Check out the article on The Upshot, by Irena Hwang, Josh Katz, and Margot Sanger-Katz.

ICE Detainee Transfers Across U.S.

Visualizing ICE Detainee Transfers Across the U.S.
In 2025, Immigration and Customs Enforcement (ICE) detained hundreds of thousands of people across the United States. Many were moved between detention facilities and sent far from where they lived.

The Minnesota Star Tribune visualizes this movement with a dot map based on ICE detention data. Each dot represents one person, and the scrollytelling animation traces the path from the first recorded lockup to the most recent recorded detention location. As you scroll, the map highlights how often people are transferred across state lines, with dots shifting from yellow to green to show those who ended up out of state. It then moves from the national view into closer looks at specific regions and Minnesota.

Explore the story on The Minnesota Star Tribune, by Yuqing Liu, Susan Du, and Christopher Magan.

Tariff Promises Versus Math

Visualizing Tariff Promises Versus Math
U.S. President Donald Trump has repeatedly said tariffs could help cover large new costs. But adding up the stated amounts shows a mismatch between the scale of the promises and the size of that revenue stream.

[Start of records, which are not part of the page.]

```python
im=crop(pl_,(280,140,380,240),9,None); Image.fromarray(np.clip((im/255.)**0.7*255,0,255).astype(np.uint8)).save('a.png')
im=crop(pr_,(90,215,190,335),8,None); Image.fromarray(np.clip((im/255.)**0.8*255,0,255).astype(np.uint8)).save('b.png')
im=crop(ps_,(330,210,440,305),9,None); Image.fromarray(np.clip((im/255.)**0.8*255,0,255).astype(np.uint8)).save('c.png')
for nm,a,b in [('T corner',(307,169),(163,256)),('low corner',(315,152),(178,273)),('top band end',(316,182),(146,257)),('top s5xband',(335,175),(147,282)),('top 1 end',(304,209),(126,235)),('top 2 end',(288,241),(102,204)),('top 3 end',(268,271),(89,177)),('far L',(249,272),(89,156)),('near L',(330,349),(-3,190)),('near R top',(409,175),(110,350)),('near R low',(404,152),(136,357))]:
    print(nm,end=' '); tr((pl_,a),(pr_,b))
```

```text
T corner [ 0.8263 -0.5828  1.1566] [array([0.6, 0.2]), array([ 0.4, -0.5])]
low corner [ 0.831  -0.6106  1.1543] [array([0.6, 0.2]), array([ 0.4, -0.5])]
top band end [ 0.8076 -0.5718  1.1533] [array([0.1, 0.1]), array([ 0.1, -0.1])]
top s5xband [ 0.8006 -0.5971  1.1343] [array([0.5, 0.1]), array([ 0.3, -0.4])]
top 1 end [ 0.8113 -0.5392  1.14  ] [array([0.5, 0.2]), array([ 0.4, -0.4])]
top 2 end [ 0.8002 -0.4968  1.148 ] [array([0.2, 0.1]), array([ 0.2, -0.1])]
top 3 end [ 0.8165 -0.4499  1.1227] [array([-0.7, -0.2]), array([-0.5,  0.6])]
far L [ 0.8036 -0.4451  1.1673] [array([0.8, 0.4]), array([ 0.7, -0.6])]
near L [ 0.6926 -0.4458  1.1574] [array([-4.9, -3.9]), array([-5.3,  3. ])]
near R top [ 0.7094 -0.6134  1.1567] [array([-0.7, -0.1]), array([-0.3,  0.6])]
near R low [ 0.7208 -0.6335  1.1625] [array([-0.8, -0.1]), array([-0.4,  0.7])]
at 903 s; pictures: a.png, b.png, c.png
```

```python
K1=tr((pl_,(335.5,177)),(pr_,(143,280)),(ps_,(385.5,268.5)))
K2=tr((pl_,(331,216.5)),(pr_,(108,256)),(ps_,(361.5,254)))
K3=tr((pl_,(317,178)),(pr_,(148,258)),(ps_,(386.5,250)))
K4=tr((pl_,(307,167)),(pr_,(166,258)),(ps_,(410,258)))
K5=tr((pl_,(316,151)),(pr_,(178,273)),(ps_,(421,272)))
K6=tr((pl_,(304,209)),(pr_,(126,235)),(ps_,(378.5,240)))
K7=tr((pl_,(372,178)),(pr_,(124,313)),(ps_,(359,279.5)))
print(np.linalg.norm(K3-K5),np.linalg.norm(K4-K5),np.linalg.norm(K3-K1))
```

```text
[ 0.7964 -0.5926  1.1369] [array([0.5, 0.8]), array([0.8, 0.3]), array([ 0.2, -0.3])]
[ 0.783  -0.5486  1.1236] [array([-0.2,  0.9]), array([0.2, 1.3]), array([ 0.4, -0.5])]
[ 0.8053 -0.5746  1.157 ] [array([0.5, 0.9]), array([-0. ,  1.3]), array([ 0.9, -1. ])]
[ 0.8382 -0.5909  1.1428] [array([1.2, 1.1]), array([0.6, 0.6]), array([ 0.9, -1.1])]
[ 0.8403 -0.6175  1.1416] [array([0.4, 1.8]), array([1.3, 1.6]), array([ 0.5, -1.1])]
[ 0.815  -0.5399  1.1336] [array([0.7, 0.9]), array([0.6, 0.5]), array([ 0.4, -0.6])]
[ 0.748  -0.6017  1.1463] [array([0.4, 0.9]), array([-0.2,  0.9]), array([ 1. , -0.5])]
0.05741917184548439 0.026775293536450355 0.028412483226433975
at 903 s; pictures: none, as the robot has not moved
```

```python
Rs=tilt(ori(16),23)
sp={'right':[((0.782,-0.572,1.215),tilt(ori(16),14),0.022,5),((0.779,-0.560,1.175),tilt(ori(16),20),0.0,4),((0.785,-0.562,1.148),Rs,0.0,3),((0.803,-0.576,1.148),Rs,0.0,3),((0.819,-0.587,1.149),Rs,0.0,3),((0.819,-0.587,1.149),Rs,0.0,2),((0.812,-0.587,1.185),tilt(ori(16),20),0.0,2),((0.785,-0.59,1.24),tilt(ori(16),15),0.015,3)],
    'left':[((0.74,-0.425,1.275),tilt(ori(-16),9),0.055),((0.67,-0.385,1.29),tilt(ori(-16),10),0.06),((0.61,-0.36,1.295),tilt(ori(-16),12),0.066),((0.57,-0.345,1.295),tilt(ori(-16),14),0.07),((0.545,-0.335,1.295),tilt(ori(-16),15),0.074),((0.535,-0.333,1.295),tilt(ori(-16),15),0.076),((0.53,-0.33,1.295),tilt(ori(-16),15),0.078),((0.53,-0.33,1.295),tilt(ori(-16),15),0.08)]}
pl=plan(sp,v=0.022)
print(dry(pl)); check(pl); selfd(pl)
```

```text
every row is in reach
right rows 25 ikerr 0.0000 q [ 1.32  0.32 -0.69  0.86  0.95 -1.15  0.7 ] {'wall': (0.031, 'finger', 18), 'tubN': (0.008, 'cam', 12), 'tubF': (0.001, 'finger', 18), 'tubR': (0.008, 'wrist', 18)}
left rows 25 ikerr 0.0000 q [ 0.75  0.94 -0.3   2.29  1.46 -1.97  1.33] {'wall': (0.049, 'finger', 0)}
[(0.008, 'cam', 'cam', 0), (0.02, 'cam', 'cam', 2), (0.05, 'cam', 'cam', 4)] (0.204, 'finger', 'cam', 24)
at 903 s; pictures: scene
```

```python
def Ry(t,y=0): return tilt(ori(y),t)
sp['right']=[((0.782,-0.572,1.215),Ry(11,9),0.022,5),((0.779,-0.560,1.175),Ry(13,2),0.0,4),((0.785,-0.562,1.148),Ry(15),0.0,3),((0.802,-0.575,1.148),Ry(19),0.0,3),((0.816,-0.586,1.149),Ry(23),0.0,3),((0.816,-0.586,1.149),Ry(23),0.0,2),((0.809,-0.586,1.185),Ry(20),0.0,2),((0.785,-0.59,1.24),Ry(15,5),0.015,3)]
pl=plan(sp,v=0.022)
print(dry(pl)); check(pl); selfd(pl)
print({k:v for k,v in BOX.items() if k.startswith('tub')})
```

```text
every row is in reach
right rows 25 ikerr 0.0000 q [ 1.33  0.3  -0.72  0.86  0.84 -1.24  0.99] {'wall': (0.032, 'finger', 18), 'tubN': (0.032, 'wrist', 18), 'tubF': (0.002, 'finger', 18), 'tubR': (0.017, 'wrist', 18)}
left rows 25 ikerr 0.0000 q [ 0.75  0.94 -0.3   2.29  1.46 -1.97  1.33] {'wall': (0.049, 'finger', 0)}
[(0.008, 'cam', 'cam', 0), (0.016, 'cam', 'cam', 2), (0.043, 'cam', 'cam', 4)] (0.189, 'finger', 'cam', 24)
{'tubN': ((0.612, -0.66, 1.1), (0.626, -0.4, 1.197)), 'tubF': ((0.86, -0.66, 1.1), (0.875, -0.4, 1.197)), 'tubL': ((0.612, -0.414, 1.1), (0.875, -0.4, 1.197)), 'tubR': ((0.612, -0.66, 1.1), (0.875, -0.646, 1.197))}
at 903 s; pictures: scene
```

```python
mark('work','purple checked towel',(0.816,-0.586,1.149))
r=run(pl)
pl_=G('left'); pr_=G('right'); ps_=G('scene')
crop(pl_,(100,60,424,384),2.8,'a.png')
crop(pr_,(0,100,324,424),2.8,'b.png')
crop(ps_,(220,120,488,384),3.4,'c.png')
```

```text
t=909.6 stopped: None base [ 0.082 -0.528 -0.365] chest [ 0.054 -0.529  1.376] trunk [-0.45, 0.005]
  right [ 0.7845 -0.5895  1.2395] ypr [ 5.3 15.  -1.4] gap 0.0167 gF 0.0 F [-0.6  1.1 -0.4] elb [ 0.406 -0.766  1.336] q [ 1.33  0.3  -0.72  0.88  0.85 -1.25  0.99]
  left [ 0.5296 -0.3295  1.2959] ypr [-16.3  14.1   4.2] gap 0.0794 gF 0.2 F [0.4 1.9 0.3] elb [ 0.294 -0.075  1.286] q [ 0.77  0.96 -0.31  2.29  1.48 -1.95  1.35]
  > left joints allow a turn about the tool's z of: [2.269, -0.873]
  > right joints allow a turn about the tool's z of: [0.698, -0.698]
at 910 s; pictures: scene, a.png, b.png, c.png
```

The Washington Post lays this out with a scroll-driven unit chart, drawing on tracking by the Cato Institute. The 2025 tariff revenue is shown as a block of squares, with one square representing $1 billion. As the story progresses, squares fill in to visualize each stated use for the money, moving from smaller items to larger ones until the running total extends well beyond the original block. The result is a simple visual tally that makes the gap easy to follow as it grows.

Take a look at the piece on The Washington Post Opinion section, from The Post’s Editorial Board.

Wrapping Up

These four pieces are a nice reminder of what visual data storytelling looks like when it is done well: the charts and maps are not decoration, they do real explanatory work.